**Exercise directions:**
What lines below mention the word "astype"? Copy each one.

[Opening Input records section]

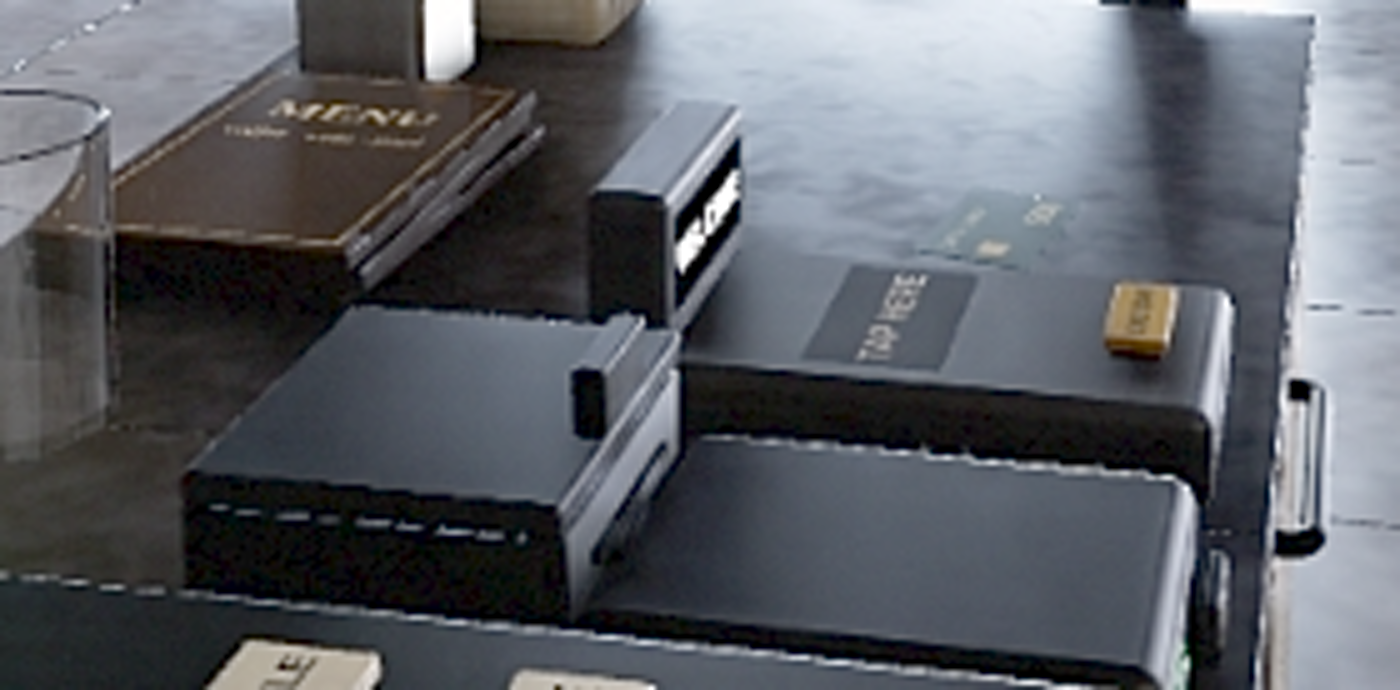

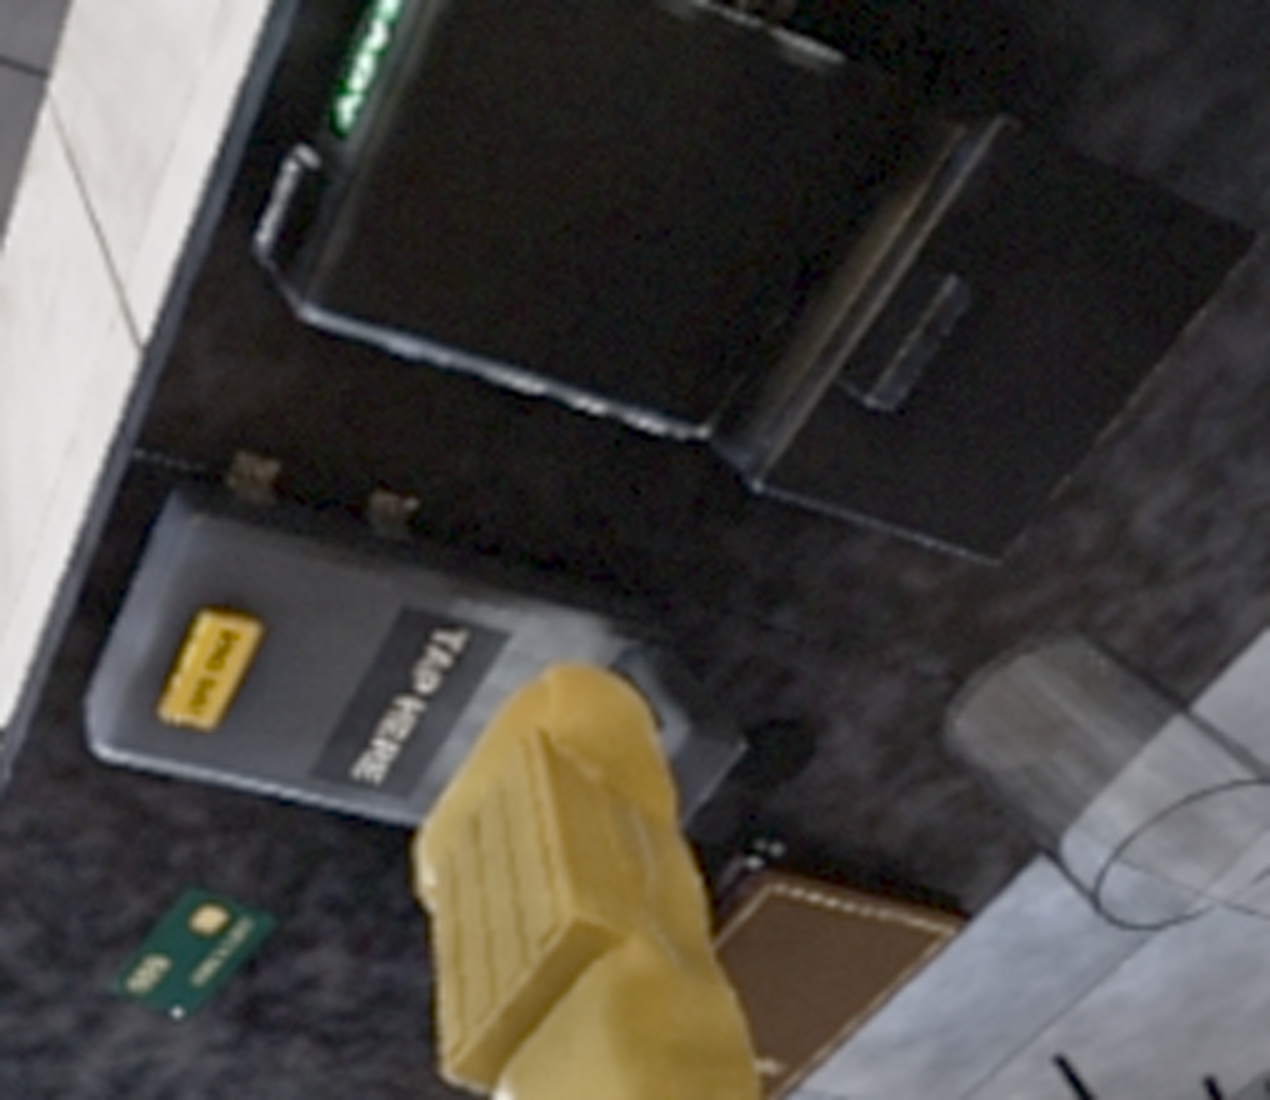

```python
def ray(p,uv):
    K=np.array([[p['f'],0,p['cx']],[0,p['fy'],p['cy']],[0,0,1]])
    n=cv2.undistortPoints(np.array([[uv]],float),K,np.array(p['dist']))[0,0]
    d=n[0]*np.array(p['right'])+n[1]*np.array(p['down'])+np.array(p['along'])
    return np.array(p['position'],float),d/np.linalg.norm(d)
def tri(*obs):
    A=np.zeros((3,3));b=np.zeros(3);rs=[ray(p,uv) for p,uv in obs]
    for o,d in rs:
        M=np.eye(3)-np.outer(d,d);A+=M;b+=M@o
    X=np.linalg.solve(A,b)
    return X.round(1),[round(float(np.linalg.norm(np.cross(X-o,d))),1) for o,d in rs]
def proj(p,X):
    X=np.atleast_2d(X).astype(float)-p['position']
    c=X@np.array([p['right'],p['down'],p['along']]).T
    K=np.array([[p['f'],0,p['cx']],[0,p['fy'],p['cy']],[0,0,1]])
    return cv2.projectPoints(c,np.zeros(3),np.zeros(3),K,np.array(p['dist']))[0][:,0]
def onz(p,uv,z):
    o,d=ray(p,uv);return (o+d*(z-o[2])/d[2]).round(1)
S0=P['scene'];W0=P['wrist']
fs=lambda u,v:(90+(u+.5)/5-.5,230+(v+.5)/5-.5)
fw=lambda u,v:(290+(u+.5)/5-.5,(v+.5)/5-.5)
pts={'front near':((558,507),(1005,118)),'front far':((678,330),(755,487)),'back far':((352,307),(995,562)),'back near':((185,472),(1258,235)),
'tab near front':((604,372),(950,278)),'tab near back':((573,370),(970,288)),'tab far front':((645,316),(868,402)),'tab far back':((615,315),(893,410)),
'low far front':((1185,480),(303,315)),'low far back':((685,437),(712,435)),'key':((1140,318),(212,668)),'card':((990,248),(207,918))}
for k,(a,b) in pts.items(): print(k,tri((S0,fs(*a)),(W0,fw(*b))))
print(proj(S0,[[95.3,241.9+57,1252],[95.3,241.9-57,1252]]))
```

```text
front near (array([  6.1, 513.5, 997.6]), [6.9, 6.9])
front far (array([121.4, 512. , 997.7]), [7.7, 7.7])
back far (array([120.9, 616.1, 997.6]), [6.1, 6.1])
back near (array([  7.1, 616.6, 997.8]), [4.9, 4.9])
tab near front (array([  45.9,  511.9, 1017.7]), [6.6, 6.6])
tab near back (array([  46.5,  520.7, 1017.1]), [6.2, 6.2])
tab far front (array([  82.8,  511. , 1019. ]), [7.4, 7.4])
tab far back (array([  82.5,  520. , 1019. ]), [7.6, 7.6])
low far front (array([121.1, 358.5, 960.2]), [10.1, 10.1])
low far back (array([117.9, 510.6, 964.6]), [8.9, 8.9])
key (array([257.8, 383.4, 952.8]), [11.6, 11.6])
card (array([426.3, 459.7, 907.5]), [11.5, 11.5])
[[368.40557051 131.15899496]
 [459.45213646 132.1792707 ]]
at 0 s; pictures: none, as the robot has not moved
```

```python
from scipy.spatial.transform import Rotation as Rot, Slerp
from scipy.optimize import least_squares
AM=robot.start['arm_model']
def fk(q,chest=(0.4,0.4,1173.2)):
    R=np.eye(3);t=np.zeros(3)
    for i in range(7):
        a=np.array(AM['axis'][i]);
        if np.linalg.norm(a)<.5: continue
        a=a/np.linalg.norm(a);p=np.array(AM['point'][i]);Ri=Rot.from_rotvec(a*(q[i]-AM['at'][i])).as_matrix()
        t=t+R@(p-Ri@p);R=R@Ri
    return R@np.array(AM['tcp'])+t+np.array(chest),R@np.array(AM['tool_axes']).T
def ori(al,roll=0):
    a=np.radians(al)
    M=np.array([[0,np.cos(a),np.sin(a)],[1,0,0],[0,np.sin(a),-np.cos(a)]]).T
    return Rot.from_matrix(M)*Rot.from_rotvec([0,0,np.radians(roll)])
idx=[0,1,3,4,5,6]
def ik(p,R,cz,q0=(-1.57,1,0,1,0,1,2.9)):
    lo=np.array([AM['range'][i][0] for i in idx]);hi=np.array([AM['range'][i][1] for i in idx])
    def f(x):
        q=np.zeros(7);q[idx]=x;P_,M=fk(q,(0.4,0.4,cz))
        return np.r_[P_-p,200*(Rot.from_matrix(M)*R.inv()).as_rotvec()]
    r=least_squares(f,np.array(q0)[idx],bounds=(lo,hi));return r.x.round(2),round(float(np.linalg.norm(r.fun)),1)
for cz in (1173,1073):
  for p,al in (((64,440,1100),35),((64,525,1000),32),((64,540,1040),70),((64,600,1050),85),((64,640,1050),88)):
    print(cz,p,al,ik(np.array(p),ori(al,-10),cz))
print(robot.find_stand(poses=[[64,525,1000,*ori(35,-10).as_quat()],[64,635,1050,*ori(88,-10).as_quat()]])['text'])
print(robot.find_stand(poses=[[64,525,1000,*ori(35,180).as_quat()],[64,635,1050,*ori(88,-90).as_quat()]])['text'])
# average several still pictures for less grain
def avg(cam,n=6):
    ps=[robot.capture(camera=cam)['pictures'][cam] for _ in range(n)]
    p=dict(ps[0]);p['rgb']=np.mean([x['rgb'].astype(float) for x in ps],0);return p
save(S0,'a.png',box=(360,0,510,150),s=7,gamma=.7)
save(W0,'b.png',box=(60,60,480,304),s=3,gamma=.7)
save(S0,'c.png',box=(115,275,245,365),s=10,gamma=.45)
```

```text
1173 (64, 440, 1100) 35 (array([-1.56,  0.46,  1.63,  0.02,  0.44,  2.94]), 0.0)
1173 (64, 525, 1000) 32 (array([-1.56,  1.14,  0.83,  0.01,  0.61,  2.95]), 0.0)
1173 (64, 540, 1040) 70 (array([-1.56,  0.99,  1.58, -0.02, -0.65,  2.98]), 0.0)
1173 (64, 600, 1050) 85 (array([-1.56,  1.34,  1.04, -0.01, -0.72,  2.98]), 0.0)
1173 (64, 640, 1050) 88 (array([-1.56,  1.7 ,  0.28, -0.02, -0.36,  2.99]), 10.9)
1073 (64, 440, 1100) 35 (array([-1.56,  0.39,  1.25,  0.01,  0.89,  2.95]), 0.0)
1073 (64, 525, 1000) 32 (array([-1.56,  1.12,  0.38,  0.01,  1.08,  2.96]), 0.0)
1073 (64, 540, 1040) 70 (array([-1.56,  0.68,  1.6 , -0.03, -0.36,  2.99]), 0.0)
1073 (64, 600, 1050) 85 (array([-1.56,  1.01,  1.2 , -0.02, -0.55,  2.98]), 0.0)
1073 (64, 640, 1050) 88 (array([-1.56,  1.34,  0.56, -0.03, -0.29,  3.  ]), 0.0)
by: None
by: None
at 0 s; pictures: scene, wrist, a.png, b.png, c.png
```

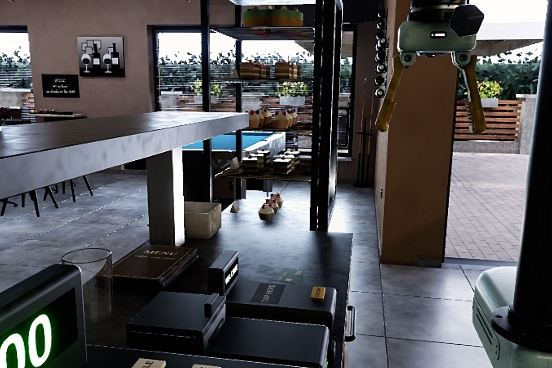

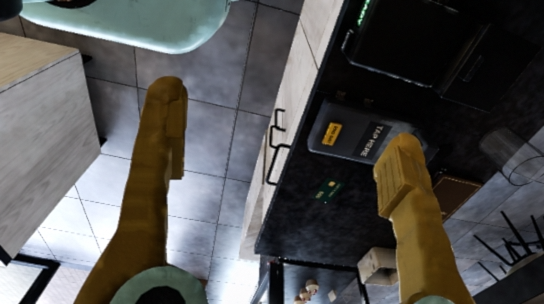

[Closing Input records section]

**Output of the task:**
    X=np.atleast_2d(X).astype(float)-p['position']
    p=dict(ps[0]);p['rgb']=np.mean([x['rgb'].astype(float) for x in ps],0);return p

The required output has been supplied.